Team drafts radical measurers to revive ailing sugar industry

The committee was set up following a directive by President Uhuru Kenyatta to bail out the struggling public millers. [Photo, Standard]

A team to revive the sugar industry wants millers locked out from sugar importation and cane poaching banned as part of its radical proposals to revamp the ailing sector.

The Sugar Taskforce has also proposed privatisation of state-owed millers by selling out 51 per cent stake to private investors. The team wants the process to commence by June this year.

In a raft of recommendations, the team that started its sittings last year December also proposes prompt payment to farmers, and has recommended enforcement of provisions that requires millers to make payment within a week of cane delivery.

Consequently, millers that will not make payments within the set period would be liable to an interest to be calculated at prevailing market rate.

Late payments for canes delivery, smuggling of contraband sugar, cane poaching, debts are some of the key issues that have continued to sink the sector, with farmers complaining that they cannot continue with their farming activities when factories are holding their money.

The team further wants full automation of weighbridges to enhance transparency on cane tonnage to end claims of manipulation of the quantity of cane delivered the factories.

The proposals obtained by The Standard are contained in a report by the team co-chaired by Agriculture Cabinet Secretary Mwangi Kiunjri and Kakamega Governor Wycliffe Oparanya.

The committee was set up following a directive by President Uhuru Kenyatta to bail out the struggling public millers.

“Millers should not be licenced to import sugar. A strong regulatory framework that defines distinct roles of all players in the value chain and mitigates against conflict of interest,” reads part of the eight action pillars by the team.

The report also proposes a clearly defined guidelines and regulations for sugar imports and export to curb excessive importation and ensure a stable market.

The team also wants enhanced inter-agency surveillance to curb sugar smuggling as well as develop a marketing framework which ensures access of local sugar in the entire country at competitive prices.

It wants millers to deal with cane development and let traders import the commodity under the control of state agencies.

The stakeholders argue that if millers were allowed to import, they will abandon cane growing and flood the market with cheap non-Comesa sugar.

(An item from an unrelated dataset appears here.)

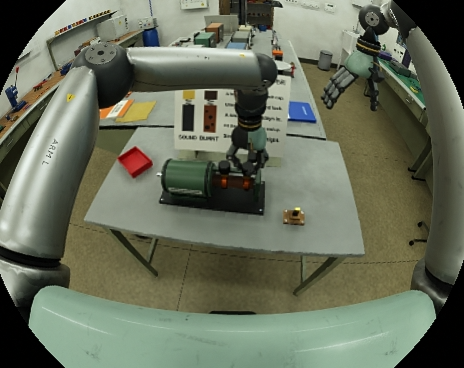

It emerged during the contraband sugar investigations by MPs that private millers had imported cheap sugar worth billions of shillings, flooding the market for the locally produced sweetener.

The imported sugar are also sold at relatively cheap price thus edging out the locally produced ones at the shelves.

The team says all efforts should be put in promoting cane growing to ensure the country is self-sufficient in sugar production by 2021 on a cost-effective basis.

It further recommends that the national and county governments institute measures that support efficient sugarcane production systems by rationalization of taxes, provision of affordable credit and risk mitigation measures.

The team also want the State to review the taxation regime to create a tax friendly investment environment, including duty waivers on high end industry inputs such as fertilizer, diesel, farm implements, and plant and factory equipment.

It wants the collapsed giant miller – Mumias Sugar Company – to identify a private investor as part of a “comprehensive balance sheet restructuring.”

In the proposals, the team wants 51 per cent sold out to a private partner, 25 per cent retained by the government and 24 by farmers and employees trust.

“Procure a strategic partner through sale of 51 per cent shareholding in each of the public sector mills. The strategic partner to be identified through a competitive process from companies that demonstrate they have the required experience in operating sugar companies and the financial capacity,” reads the document.

It adds, “Implement the debt restructuring as approved by the National Assembly in 2013 as part of a comprehensive balance sheet restructuring. Convert the additional debt by the Government to the factories from July 2009 to equity.”

On cane poaching, the team has proposed that farmers have a contract with specific miller of their choice.

Poaching has been at the centre of fierce battle between private and public millers as the latter has always complained of losing billions of shillings spent in  supporting farmers only for the private millers to harvest the canes.

"Clusters of factories within a defined region(s) to facilitate synchrony in planning production and cane supplies. Farmers within defined region shall have a contract with an individual miller of their choice," proposes the report.

"Enforce farmer miller contracts to ensure cane harvesting at optimal age. Establish a stakeholders’ body, comprising representatives of key stakeholders, growers, millers, regulator, sugar research institution, the County and national Governments with presence in each of the regions/cluster for self-governance," it adds.